We've got a detailed setup guide covering Claude Desktop, Claude Code, Cursor, and Windsurf in our post on how to set up MCP servers.

For a complete walkthrough of what AI-powered job search looks like in practice, check out our agent job search guide.

Frequently Asked Questions

Is MCP only for Claude?

No. MCP is an open protocol governed by the Linux Foundation. While Anthropic created it, it's been adopted by Claude, Cursor, Windsurf, VS Code, Cline, Continue, and others. Any AI client can implement MCP support. OpenAI added MCP support to their agents SDK in early 2025.

Do I need to be a developer to use MCP?

Not necessarily. Some setups require editing a JSON config file, which is a bit technical. But Claude Web supports custom MCP connectors through a point-and-click OAuth flow that requires zero coding. Desktop Extensions are also making one-click installs possible. The trend is clearly toward making MCP accessible to everyone.

Is MCP secure?

MCP supports OAuth 2.1 with PKCE for authentication, which is the same security standard used by major web applications. Each connection requires explicit authorization. You control which services your agent can access and can revoke access at any time. The main emerging concern is prompt injection through tool results, which is an active area of research in the MCP community.

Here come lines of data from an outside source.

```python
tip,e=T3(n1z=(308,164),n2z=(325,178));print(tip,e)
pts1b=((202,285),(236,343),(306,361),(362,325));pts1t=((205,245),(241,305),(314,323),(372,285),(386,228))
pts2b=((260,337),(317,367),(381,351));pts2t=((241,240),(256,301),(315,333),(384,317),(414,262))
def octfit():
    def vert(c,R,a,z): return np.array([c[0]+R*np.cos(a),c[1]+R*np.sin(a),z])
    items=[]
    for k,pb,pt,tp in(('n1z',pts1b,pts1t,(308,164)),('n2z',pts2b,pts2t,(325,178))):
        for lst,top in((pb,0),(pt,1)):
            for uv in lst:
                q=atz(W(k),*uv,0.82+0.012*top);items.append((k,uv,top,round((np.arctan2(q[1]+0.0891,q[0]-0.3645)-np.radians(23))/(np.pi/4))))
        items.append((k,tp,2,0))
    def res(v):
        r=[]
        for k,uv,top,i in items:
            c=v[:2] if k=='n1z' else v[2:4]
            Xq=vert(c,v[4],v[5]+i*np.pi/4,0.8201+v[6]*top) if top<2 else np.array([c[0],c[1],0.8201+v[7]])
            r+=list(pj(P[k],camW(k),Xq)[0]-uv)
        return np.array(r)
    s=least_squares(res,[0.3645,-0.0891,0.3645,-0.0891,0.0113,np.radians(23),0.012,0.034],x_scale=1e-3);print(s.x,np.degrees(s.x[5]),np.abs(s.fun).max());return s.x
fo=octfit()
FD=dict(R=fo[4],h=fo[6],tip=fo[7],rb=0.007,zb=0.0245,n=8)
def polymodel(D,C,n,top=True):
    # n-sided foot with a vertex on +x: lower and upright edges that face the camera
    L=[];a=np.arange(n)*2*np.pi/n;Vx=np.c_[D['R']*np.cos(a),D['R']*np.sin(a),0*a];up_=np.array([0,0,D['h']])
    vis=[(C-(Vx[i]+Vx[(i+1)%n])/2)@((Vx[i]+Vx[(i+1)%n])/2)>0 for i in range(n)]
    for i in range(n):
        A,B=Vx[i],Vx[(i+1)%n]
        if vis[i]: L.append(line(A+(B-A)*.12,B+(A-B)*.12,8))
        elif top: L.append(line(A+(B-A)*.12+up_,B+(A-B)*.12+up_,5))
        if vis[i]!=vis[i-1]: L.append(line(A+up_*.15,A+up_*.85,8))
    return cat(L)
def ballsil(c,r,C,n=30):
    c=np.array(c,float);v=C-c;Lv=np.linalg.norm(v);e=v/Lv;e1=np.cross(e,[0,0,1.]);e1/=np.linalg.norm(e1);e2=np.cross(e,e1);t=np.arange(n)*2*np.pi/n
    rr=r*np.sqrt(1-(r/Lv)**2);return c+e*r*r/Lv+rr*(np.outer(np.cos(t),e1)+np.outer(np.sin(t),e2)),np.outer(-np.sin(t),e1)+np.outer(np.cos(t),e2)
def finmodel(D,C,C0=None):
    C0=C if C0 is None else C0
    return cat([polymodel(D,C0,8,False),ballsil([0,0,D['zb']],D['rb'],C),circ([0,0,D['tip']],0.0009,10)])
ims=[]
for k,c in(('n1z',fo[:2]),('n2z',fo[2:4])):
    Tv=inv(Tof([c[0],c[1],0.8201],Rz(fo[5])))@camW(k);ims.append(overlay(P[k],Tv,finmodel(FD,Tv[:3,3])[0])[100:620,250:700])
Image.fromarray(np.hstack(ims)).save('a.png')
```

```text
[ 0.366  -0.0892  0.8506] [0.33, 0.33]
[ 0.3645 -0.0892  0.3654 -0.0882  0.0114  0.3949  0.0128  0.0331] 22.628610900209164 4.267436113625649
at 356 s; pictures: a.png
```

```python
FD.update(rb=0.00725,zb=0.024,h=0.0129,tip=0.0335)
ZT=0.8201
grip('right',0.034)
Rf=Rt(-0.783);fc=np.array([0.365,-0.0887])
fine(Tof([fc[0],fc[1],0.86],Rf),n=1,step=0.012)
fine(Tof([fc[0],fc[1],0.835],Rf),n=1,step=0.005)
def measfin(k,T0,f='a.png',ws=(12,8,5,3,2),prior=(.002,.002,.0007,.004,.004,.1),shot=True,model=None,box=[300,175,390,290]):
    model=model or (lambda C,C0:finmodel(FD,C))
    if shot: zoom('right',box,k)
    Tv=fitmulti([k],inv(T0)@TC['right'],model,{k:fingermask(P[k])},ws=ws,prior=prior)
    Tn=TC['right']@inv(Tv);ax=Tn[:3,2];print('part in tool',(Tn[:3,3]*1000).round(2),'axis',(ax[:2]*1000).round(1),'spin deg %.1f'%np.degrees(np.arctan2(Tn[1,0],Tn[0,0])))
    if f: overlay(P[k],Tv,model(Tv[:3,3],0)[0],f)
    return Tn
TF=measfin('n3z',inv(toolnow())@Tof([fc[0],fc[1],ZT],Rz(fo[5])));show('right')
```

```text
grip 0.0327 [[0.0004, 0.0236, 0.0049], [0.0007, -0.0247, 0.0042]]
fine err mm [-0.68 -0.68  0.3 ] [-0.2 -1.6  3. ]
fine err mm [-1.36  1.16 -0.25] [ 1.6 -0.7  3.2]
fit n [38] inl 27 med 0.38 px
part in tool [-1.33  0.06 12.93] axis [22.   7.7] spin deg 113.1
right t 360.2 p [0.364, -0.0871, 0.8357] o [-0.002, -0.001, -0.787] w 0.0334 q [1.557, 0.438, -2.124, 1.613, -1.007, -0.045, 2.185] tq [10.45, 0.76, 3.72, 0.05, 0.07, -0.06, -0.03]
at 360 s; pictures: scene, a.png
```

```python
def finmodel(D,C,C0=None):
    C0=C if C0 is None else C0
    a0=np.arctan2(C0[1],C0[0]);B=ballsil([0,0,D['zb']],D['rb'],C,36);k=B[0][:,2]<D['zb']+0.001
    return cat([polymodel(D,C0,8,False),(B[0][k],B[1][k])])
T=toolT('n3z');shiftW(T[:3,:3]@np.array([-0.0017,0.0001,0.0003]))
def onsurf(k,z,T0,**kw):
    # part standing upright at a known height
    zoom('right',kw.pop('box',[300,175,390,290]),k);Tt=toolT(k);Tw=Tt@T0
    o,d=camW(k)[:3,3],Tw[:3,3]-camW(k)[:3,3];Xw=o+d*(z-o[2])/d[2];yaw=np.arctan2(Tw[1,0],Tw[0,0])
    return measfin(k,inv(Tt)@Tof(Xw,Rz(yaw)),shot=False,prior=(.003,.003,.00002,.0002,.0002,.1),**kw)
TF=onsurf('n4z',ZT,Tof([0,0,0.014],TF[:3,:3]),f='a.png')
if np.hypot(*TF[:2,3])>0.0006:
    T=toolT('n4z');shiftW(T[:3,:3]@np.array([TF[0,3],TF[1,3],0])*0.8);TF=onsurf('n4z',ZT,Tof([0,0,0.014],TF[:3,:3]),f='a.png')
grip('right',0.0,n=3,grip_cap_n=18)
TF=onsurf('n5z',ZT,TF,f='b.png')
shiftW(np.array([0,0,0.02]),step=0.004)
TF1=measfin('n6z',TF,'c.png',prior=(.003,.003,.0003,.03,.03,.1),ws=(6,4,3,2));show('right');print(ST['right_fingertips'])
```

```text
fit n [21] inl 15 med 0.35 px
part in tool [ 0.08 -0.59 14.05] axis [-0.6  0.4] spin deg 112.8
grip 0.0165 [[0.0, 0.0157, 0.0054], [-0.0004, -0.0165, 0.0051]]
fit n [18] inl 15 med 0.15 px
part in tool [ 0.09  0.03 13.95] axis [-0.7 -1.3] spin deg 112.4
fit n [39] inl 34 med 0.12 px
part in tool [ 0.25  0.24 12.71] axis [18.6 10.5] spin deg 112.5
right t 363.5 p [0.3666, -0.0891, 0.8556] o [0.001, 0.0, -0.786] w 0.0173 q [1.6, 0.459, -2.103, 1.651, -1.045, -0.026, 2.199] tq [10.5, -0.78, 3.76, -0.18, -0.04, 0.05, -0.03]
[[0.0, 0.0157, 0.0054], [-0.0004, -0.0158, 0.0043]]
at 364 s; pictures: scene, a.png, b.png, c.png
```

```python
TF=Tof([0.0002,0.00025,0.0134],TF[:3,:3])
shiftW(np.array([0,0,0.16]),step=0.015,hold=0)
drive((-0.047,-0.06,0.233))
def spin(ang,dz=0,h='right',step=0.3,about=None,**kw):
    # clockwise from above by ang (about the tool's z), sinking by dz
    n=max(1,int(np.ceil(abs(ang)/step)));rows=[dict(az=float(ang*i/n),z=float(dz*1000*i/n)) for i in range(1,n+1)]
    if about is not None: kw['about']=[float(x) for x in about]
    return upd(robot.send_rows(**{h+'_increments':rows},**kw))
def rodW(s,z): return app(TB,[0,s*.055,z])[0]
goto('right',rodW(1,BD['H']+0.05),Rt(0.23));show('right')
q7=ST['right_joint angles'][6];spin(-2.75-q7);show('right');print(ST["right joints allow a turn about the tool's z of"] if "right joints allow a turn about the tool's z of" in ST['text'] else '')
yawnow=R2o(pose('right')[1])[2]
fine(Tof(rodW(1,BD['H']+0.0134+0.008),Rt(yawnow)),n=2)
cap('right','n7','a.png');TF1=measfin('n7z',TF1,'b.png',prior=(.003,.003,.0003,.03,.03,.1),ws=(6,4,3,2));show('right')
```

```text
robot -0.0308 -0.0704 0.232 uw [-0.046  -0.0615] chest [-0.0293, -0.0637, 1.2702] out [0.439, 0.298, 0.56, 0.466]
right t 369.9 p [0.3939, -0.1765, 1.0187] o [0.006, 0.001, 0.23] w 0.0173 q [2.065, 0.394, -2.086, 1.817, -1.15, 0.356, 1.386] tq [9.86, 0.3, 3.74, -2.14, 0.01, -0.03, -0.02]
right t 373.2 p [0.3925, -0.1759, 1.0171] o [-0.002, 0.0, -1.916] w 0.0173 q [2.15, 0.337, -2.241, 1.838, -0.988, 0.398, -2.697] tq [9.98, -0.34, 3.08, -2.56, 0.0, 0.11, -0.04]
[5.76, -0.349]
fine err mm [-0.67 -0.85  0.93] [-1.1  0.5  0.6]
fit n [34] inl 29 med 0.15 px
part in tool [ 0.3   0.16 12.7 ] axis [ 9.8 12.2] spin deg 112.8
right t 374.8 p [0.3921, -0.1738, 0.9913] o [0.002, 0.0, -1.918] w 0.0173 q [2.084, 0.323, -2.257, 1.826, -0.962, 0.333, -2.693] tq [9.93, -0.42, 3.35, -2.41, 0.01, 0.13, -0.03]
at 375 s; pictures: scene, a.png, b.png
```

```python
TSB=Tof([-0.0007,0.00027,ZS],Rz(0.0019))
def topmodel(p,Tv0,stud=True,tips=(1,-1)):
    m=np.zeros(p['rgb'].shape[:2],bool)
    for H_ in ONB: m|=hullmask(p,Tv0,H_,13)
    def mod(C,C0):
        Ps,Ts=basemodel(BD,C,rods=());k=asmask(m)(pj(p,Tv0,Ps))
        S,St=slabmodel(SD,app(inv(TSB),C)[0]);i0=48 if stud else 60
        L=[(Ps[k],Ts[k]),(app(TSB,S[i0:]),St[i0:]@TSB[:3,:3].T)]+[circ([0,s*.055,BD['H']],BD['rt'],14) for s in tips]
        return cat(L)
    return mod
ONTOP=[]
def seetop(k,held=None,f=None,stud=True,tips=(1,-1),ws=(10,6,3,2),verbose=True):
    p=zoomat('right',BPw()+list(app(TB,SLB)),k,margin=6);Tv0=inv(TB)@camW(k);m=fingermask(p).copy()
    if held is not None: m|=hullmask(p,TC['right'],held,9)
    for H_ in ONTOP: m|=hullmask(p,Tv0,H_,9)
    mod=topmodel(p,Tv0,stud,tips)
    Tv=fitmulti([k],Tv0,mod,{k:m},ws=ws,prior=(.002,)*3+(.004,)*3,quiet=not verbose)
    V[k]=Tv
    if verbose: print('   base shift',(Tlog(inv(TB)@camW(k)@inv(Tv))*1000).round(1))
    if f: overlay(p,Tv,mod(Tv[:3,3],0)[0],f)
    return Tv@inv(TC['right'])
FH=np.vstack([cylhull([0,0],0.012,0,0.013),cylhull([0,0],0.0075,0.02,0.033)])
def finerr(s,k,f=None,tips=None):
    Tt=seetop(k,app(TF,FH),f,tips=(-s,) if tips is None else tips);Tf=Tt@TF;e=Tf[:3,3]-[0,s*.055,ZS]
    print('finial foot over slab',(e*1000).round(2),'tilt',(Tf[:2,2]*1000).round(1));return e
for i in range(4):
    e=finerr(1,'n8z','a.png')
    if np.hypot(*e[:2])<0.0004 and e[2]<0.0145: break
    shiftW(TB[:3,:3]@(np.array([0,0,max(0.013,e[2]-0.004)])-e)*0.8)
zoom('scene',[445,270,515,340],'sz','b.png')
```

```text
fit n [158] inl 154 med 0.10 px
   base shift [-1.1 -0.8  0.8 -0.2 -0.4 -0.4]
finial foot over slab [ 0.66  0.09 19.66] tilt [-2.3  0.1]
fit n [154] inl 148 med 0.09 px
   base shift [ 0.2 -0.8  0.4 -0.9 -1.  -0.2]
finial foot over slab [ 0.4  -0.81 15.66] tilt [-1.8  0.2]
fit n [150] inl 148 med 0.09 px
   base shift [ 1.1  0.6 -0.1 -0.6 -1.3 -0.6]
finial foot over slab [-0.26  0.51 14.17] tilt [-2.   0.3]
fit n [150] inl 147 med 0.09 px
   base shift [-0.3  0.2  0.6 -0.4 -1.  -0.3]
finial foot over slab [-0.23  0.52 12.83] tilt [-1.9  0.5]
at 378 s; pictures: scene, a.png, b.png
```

What's the difference between MCP and a browser extension or plugin?

Browser extensions and plugins are specific to one application. A Chrome extension only works in Chrome. A ChatGPT plugin only worked in ChatGPT (and OpenAI deprecated them). MCP is standardized across all compatible AI clients. Build one MCP server and it works with Claude, Cursor, Windsurf, VS Code, and any future client that supports the protocol. Build once, work everywhere.

How many MCP servers can I connect at once?

There's no hard protocol limit. You can connect as many MCP servers as your AI client supports. Most people connect 3 to 10 servers depending on their workflow, covering things like code management, documentation, search, and whatever domain-specific tools they need.